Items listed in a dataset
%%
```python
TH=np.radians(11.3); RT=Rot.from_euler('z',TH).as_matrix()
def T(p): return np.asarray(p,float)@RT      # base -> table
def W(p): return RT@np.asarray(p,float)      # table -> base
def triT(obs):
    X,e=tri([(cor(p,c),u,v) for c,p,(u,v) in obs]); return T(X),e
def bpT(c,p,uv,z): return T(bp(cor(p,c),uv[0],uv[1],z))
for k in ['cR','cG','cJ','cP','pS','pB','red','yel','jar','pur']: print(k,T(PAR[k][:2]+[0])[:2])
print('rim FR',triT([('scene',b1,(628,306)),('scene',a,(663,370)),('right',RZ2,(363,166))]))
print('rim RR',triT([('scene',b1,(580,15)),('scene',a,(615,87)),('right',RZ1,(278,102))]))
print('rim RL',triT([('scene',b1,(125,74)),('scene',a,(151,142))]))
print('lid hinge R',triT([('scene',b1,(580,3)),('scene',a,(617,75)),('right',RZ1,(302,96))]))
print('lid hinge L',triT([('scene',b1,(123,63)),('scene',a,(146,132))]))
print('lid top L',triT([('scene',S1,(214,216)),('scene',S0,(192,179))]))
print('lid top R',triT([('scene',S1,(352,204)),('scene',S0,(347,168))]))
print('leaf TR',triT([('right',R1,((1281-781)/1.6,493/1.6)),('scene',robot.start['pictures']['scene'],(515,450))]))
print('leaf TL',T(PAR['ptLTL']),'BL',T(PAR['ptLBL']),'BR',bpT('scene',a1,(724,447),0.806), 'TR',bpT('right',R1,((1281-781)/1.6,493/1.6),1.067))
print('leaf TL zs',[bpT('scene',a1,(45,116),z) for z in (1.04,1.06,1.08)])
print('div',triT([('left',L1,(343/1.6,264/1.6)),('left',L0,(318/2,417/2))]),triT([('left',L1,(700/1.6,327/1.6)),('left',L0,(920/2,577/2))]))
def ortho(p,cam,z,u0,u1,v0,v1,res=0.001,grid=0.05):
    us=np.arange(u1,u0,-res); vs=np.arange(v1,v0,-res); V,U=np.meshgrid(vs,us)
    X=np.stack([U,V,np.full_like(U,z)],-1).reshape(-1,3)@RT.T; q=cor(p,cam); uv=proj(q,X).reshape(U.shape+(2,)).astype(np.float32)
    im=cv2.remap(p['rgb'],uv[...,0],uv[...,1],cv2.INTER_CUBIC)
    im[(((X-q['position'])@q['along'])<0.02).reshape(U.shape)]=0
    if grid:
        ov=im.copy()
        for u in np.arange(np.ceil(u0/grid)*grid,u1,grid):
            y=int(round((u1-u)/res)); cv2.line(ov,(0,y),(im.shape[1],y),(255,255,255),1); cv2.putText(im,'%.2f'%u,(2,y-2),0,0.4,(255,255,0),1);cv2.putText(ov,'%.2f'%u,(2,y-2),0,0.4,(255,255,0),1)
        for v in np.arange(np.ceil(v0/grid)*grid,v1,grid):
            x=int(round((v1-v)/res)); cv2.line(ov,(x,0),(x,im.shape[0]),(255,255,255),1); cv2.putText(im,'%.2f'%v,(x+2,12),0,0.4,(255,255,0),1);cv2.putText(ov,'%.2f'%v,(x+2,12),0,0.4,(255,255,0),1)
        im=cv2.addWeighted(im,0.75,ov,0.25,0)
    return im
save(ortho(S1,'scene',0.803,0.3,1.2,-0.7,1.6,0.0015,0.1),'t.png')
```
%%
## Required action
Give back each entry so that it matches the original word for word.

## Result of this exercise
```python
TH=np.radians(11.3); RT=Rot.from_euler('z',TH).as_matrix()
def T(p): return np.asarray(p,float)@RT      # base -> table
def W(p): return RT@np.asarray(p,float)      # table -> base
def triT(obs):
    X,e=tri([(cor(p,c),u,v) for c,p,(u,v) in obs]); return T(X),e
def bpT(c,p,uv,z): return T(bp(cor(p,c),uv[0],uv[1],z))
for k in ['cR','cG','cJ','cP','pS','pB','red','yel','jar','pur']: print(k,T(PAR[k][:2]+[0])[:2])
print('rim FR',triT([('scene',b1,(628,306)),('scene',a,(663,370)),('right',RZ2,(363,166))]))
print('rim RR',triT([('scene',b1,(580,15)),('scene',a,(615,87)),('right',RZ1,(278,102))]))
print('rim RL',triT([('scene',b1,(125,74)),('scene',a,(151,142))]))
print('lid hinge R',triT([('scene',b1,(580,3)),('scene',a,(617,75)),('right',RZ1,(302,96))]))
print('lid hinge L',triT([('scene',b1,(123,63)),('scene',a,(146,132))]))
print('lid top L',triT([('scene',S1,(214,216)),('scene',S0,(192,179))]))
print('lid top R',triT([('scene',S1,(352,204)),('scene',S0,(347,168))]))
print('leaf TR',triT([('right',R1,((1281-781)/1.6,493/1.6)),('scene',robot.start['pictures']['scene'],(515,450))]))
print('leaf TL',T(PAR['ptLTL']),'BL',T(PAR['ptLBL']),'BR',bpT('scene',a1,(724,447),0.806), 'TR',bpT('right',R1,((1281-781)/1.6,493/1.6),1.067))
print('leaf TL zs',[bpT('scene',a1,(45,116),z) for z in (1.04,1.06,1.08)])
print('div',triT([('left',L1,(343/1.6,264/1.6)),('left',L0,(318/2,417/2))]),triT([('left',L1,(700/1.6,327/1.6)),('left',L0,(920/2,577/2))]))
def ortho(p,cam,z,u0,u1,v0,v1,res=0.001,grid=0.05):
    us=np.arange(u1,u0,-res); vs=np.arange(v1,v0,-res); V,U=np.meshgrid(vs,us)
    X=np.stack([U,V,np.full_like(U,z)],-1).reshape(-1,3)@RT.T; q=cor(p,cam); uv=proj(q,X).reshape(U.shape+(2,)).astype(np.float32)
    im=cv2.remap(p['rgb'],uv[...,0],uv[...,1],cv2.INTER_CUBIC)
    im[(((X-q['position'])@q['along'])<0.02).reshape(U.shape)]=0
    if grid:
        ov=im.copy()
        for u in np.arange(np.ceil(u0/grid)*grid,u1,grid):
            y=int(round((u1-u)/res)); cv2.line(ov,(0,y),(im.shape[1],y),(255,255,255),1); cv2.putText(im,'%.2f'%u,(2,y-2),0,0.4,(255,255,0),1);cv2.putText(ov,'%.2f'%u,(2,y-2),0,0.4,(255,255,0),1)
        for v in np.arange(np.ceil(v0/grid)*grid,v1,grid):
            x=int(round((v1-v)/res)); cv2.line(ov,(x,0),(x,im.shape[0]),(255,255,255),1); cv2.putText(im,'%.2f'%v,(x+2,12),0,0.4,(255,255,0),1);cv2.putText(ov,'%.2f'%v,(x+2,12),0,0.4,(255,255,0),1)
        im=cv2.addWeighted(im,0.75,ov,0.25,0)
    return im
save(ortho(S1,'scene',0.803,0.3,1.2,-0.7,1.6,0.0015,0.1),'t.png')
```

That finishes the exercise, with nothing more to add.